JERUSALEM: Sara Netanyahu, l'épouse du Premier ministre israélien, a laissé entendre qu'un chef de l'opposition avait eu connaissance du projet d'attaque du 7 octobre 2023, à quelques semaines des élections législatives qui s'annoncent particulièrement serrées.

Lors d'une interview diffusée lundi soir sur la chaîne 14 proche du gouvernement, Mme Netanyahu s'en est prise à Yair Golan, un général de l'armée qui dirige le parti "les Démocrates", formation de gauche opposée à la coalition dirigée par son mari.

M. Golan était "déjà habillé et prêt" à l'aube du 7 octobre 2023, "alors que d'autres ne savaient rien, y compris le Premier ministre", a-t-elle déclaré.

Ces propos ont suscité une levée de boucliers dans l'opposition.

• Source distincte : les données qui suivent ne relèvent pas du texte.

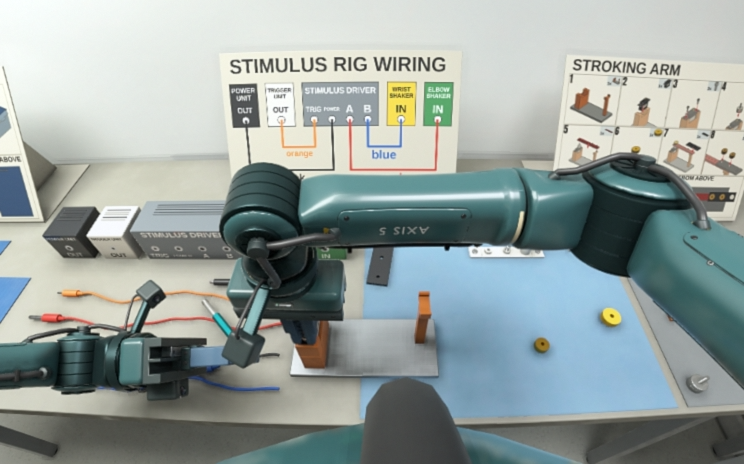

Le parti de M. Golan a vivement condamné sur son compte X des propos "vils et mensongers".

"La diffusion de théories du complot contre le général Yaïr Golan et la diffamation de son héroïsme le 7 octobre franchissent une ligne rouge qui frise la folie", a ajouté le mouvement.

Gadi Eizenkot, dirigeant du parti Yashar et principal opposant au Premier ministre, a également fustigé sur X "la théorie folle et mensongère du complot de trahison" propagée selon lui par l'entourage de M. Netanyahu pour "attiser la haine et perpétuer" son pouvoir.

Ces accusations font écho à des thèses complotistes récurrentes au sein d'une partie de la classe politique.

Selon un sondage réalisé pour la chaîne 13 en août, 40% des Israéliens et 63% des électeurs de la coalition actuelle estiment qu'une trahison interne a conduit au massacre du 7 octobre 2023.

L'attaque sans précédent du groupe armé palestinien Hamas contre Israël a fait 1.221 morts, en majorité des civils, selon un décompte de l'AFP. Le Hamas avait également enlevé 251 personnes, emmenées à Gaza.

L'offensive lancée en représailles par Israël dans la bande de Gaza a fait plus de 73.000 morts, selon le ministère de la Santé du territoire palestinien, placé sous l'autorité du Hamas et dont les chiffres sont jugés fiables par l'ONU.

Un cessez-le-feu précaire est en vigueur depuis octobre 2025.